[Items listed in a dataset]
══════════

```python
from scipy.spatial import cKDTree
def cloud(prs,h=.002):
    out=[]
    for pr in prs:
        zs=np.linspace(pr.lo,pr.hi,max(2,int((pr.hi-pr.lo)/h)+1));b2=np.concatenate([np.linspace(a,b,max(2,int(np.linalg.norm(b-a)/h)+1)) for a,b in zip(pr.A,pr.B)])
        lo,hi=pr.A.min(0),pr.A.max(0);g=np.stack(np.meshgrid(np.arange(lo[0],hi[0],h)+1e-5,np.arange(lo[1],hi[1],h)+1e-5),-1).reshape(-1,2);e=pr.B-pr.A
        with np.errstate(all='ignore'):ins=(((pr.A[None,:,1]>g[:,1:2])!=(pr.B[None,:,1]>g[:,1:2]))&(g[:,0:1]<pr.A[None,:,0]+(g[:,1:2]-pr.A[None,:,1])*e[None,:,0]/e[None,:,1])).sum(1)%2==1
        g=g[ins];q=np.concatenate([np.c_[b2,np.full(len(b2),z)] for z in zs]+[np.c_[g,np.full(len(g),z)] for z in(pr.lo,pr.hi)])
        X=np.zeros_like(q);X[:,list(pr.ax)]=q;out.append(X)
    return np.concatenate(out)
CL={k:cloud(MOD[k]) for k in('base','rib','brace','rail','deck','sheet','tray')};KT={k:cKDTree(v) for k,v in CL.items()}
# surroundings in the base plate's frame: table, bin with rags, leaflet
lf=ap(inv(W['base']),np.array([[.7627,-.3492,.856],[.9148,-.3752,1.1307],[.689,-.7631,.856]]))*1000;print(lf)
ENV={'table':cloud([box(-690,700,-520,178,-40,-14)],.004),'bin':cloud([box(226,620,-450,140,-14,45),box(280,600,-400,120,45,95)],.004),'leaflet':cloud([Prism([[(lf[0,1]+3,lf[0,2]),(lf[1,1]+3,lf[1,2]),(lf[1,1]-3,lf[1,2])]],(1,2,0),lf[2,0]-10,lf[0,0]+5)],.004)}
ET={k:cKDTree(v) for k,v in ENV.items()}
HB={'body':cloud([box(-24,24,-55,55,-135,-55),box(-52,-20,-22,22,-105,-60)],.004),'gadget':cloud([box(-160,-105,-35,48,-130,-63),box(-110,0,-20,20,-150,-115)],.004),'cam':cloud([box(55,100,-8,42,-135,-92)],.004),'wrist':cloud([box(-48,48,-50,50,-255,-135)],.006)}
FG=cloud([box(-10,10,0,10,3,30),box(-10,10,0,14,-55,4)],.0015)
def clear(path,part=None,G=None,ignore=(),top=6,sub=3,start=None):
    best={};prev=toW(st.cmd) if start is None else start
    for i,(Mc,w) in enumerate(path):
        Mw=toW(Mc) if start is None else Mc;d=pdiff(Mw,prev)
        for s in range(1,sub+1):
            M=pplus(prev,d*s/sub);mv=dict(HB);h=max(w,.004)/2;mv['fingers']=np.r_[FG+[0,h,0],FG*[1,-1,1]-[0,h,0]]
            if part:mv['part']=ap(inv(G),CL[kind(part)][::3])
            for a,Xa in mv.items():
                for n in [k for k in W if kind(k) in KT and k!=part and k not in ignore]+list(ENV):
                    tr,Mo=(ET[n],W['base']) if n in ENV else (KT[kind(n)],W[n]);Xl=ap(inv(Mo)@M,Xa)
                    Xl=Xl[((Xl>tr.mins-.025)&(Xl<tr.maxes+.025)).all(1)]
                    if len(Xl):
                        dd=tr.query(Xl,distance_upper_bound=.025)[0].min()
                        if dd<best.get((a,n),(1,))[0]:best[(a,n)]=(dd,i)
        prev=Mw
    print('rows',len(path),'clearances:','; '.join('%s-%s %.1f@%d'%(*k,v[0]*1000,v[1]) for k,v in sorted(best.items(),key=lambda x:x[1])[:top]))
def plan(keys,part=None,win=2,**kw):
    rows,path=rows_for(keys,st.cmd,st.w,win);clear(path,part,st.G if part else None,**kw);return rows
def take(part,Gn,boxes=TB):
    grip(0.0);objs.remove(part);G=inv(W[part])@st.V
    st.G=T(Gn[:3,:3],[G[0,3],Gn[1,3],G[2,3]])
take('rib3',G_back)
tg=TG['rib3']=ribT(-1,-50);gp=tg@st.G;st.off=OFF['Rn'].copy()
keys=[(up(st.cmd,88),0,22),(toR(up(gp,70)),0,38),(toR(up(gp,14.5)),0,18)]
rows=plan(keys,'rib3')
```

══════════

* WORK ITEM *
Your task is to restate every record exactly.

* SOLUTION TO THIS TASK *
```python
from scipy.spatial import cKDTree
def cloud(prs,h=.002):
    out=[]
    for pr in prs:
        zs=np.linspace(pr.lo,pr.hi,max(2,int((pr.hi-pr.lo)/h)+1));b2=np.concatenate([np.linspace(a,b,max(2,int(np.linalg.norm(b-a)/h)+1)) for a,b in zip(pr.A,pr.B)])
        lo,hi=pr.A.min(0),pr.A.max(0);g=np.stack(np.meshgrid(np.arange(lo[0],hi[0],h)+1e-5,np.arange(lo[1],hi[1],h)+1e-5),-1).reshape(-1,2);e=pr.B-pr.A
        with np.errstate(all='ignore'):ins=(((pr.A[None,:,1]>g[:,1:2])!=(pr.B[None,:,1]>g[:,1:2]))&(g[:,0:1]<pr.A[None,:,0]+(g[:,1:2]-pr.A[None,:,1])*e[None,:,0]/e[None,:,1])).sum(1)%2==1
        g=g[ins];q=np.concatenate([np.c_[b2,np.full(len(b2),z)] for z in zs]+[np.c_[g,np.full(len(g),z)] for z in(pr.lo,pr.hi)])
        X=np.zeros_like(q);X[:,list(pr.ax)]=q;out.append(X)
    return np.concatenate(out)
CL={k:cloud(MOD[k]) for k in('base','rib','brace','rail','deck','sheet','tray')};KT={k:cKDTree(v) for k,v in CL.items()}
# surroundings in the base plate's frame: table, bin with rags, leaflet
lf=ap(inv(W['base']),np.array([[.7627,-.3492,.856],[.9148,-.3752,1.1307],[.689,-.7631,.856]]))*1000;print(lf)
ENV={'table':cloud([box(-690,700,-520,178,-40,-14)],.004),'bin':cloud([box(226,620,-450,140,-14,45),box(280,600,-400,120,45,95)],.004),'leaflet':cloud([Prism([[(lf[0,1]+3,lf[0,2]),(lf[1,1]+3,lf[1,2]),(lf[1,1]-3,lf[1,2])]],(1,2,0),lf[2,0]-10,lf[0,0]+5)],.004)}
ET={k:cKDTree(v) for k,v in ENV.items()}
HB={'body':cloud([box(-24,24,-55,55,-135,-55),box(-52,-20,-22,22,-105,-60)],.004),'gadget':cloud([box(-160,-105,-35,48,-130,-63),box(-110,0,-20,20,-150,-115)],.004),'cam':cloud([box(55,100,-8,42,-135,-92)],.004),'wrist':cloud([box(-48,48,-50,50,-255,-135)],.006)}
FG=cloud([box(-10,10,0,10,3,30),box(-10,10,0,14,-55,4)],.0015)
def clear(path,part=None,G=None,ignore=(),top=6,sub=3,start=None):
    best={};prev=toW(st.cmd) if start is None else start
    for i,(Mc,w) in enumerate(path):
        Mw=toW(Mc) if start is None else Mc;d=pdiff(Mw,prev)
        for s in range(1,sub+1):
            M=pplus(prev,d*s/sub);mv=dict(HB);h=max(w,.004)/2;mv['fingers']=np.r_[FG+[0,h,0],FG*[1,-1,1]-[0,h,0]]
            if part:mv['part']=ap(inv(G),CL[kind(part)][::3])
            for a,Xa in mv.items():
                for n in [k for k in W if kind(k) in KT and k!=part and k not in ignore]+list(ENV):
                    tr,Mo=(ET[n],W['base']) if n in ENV else (KT[kind(n)],W[n]);Xl=ap(inv(Mo)@M,Xa)
                    Xl=Xl[((Xl>tr.mins-.025)&(Xl<tr.maxes+.025)).all(1)]
                    if len(Xl):
                        dd=tr.query(Xl,distance_upper_bound=.025)[0].min()
                        if dd<best.get((a,n),(1,))[0]:best[(a,n)]=(dd,i)
        prev=Mw
    print('rows',len(path),'clearances:','; '.join('%s-%s %.1f@%d'%(*k,v[0]*1000,v[1]) for k,v in sorted(best.items(),key=lambda x:x[1])[:top]))
def plan(keys,part=None,win=2,**kw):
    rows,path=rows_for(keys,st.cmd,st.w,win);clear(path,part,st.G if part else None,**kw);return rows
def take(part,Gn,boxes=TB):
    grip(0.0);objs.remove(part);G=inv(W[part])@st.V
    st.G=T(Gn[:3,:3],[G[0,3],Gn[1,3],G[2,3]])
take('rib3',G_back)
tg=TG['rib3']=ribT(-1,-50);gp=tg@st.G;st.off=OFF['Rn'].copy()
keys=[(up(st.cmd,88),0,22),(toR(up(gp,70)),0,38),(toR(up(gp,14.5)),0,18)]
rows=plan(keys,'rib3')
```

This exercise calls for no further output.